Истерика, что ли, начинается, подумал Эдди. Может быть. Такое он уже видел.
Но нет. Паренек держался, хотя глаза у него опять были на мокром месте.
— Я, наверное, пойду, — сказал он.
— Никуда не пойдешь. Ночь. Дождь. Ложись спать. Я к тебе не прикоснусь, слово офицера, — зачем-то сказал Эдди.
— А я знаю, что не прикоснешься, — хмыкнул Бальдур, — Теперь-то ты головой думаешь…
Вот стервец. Эдди посмотрел на него почти с восхищением. Нет, такого парня у него еще не было. Как жаль, что все так хреново получилось…
Эдди поднялся и принес стопку чистого постельного белья.
— Пересядь, пожалуйста. Не будем же мы спать поверх покрывала…
Он быстро застелил постель.
— Ты где любишь спать? У стенки или с краю?
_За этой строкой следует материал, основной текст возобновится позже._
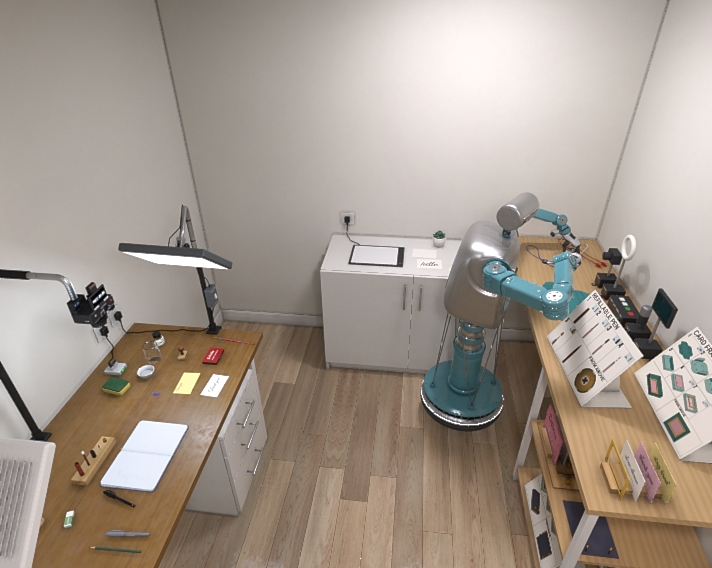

— Все равно, — откликнулся парень, — я, как говорят, за всю ночь могу ни разу с боку на бок не повернуться… Зато просыпаюсь, как будто меня холодной водой облили… Ох, черт… у меня от этого шнапса в глазах темно. Такое бывает?
— От него даже розовые чертенята, говорят, бывают.
— Согласен… на них. Никогда не видел розовых чертенят.
— Да ложись же. У тебя глаза закрываются, Бальдур, — Эдди сбросил форменную рубаху, взялся за ремень брюк.
— Ты что, намерен спеть мне колыбельную?..
— А ты намерен болтать всю ночь?
— А я болтливый. Только вряд ли тебе моя болтовня интересна…
Бальдур самым аккуратным образом повесил на стул брюки, пиджак, рубашку и галстук. Эдди залюбовался его высокой, стройной, ладной фигурой, уже расставшейся с подростковой несоразмерностью. Бальдур обернулся, словно почувствовал этот взгляд.
— Просто смотрю на тебя, — вырвалось у Эдди, словно в оправдание, — Ложись…
В темноте Эдди постарался улечься так, чтоб даже не коснуться мальчика, благо ширина дивана это позволяла.
— Ну вот, спать расхотелось, — пробормотал Бальдур, — всегда плохо сплю в новом месте…
— Постарайся… тебе нужно поспать.
— С чего ты взял? Я мало сплю, мне хватает шести часов…
— Из тебя был бы хороший солдат.
— Еще будет, возможно… Эдди?
— Да?
— Ты бы хоть обнял меня.
— Что?..
— Почему нет. Мы ведь теперь…любовники, да?
— Бальдур… слушай… прости меня. Я ведь не хотел…
— Не хотел ты сильно, ничего не скажешь, — ехидно.
— Бальдур…
— Обними меня.
Эдди подчинился.
— Вот так лучше, — буркнул парнишка, удобно пристраивая голову ему на плечо, — Теплее. И вообще…
— Что вообще?
— Кажется, что все хорошо.
Эдди поцеловал его в лоб, в челку.
— Еще, — попросил Бальдур, — Приятно… и теперь уже все равно…
Почему бы и нет, подумал Эдди. Хоть сейчас — раз уж он не хочет спать — дать ему то, что он заслужил… безусловно заслужил.
Когда губы Эдди коснулись шеи Бальдура, мальчик запрокинул голову. Эдди пощекотал языком ямку меж острыми ключицами, откинул одеяло. В темноте в бледном мерцании фонарного света торс мальчика казался мраморным — если есть хоть одна мраморная статуя, изображающая распластанного, размякшего от мужских ласк подростка.